Unterschiedlich, doch unterm Strich zufriedenstellend fällt die Erntebilanz aus. „Bei den Erdbeeren gab es zwar einen guten Mengenertrag, doch die Nachfrage war gegenüber dem Vorjahr schwächer“. sagt der Obstbaufachmann und führt die Kaufzurückhaltung vor allem auf die hohe Inflation zurück. Die Kirschenernte im Markgräflerland bezeichnet Hagin als zufriedenstellend, während die der Johannisbeeren durchschnittlich ausgefallen sei. Zwetschgen und Birnen dagegen seien in Qualität und Quantität gut gewesen.

Die noch in der Endphase sich befindliche Apfelernte wird hinter den Erwartungen zurückbleiben. Mit 40 Prozent weniger Menge rechnet der Vorsitzende. Frost während der Blüte bei Äpfeln sowie regionale Hagel- und Unwetterschäden sind Gründe dafür. Zudem hätten lang anhaltende Trockenheit und Hitze den Äpfeln zugesetzt. Auch hat sich laut Hagin die alte Regel bestätigt: „Auf ein starkes Jahr folgt ein schwaches.“ Und 2022 war ein „sehr gutes Apfeljahr“.

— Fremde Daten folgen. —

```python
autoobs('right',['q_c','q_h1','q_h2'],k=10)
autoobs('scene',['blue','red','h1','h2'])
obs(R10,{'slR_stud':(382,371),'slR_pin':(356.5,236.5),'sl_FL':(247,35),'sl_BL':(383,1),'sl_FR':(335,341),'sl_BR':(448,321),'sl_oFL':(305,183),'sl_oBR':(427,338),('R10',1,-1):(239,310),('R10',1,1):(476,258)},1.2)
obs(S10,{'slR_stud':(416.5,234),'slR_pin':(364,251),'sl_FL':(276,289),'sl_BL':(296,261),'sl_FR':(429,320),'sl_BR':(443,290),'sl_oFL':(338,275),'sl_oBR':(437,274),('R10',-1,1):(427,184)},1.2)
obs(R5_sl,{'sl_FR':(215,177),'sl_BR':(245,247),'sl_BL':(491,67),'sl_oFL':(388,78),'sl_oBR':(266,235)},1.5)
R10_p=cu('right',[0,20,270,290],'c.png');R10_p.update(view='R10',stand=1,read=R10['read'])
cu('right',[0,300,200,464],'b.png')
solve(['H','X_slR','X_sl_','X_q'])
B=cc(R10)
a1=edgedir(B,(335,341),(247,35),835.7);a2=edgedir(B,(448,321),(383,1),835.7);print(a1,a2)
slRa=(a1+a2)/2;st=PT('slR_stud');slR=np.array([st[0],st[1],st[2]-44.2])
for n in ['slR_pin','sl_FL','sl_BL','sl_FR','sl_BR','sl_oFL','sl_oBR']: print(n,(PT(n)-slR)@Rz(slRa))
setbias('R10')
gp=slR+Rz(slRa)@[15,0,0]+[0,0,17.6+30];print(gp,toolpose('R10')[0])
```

Die Haltinger Obstbauern setzen auf Direktvermarktung. „Wir sind noch die einzigen am Ort, die ihr Tafelobst an den Obstgroßmarkt abliefern“, sagt Max Hagin mit dem Hinweis, dass sich der Betrieb habe zertifizieren lassen müssen, weil die die Preise diktierenden großen Handelsunternehmen dies fordern.

Streuobstwiesen, so wie sie auch am Tüllinger Berg anzutreffen sind, werden landauf, landab immer weniger. Der Obstfachmann bedauert diese Entwicklung zwar auch, doch stellt er fest: „Wenn eine wirtschaftliche Nutzung der Flächen nicht mehr möglich ist, dann ist verständlicherweise kein Interesse am Bewirtschaften von Streuobstwiesen vorhanden.“ Hinzu komme, dass viele Streuobstbäume überaltert seien. Die Förderung zur Intensivierung von Streuobst reiche bei weitem nicht aus, um die Kosten zu decken.

Explodierende Kosten

Auch im Obstanbau macht sich der Klimawandel bemerkbar. Vermehrte Frühjahrsfröste und Trockenheit wirken sich nicht positiv aus.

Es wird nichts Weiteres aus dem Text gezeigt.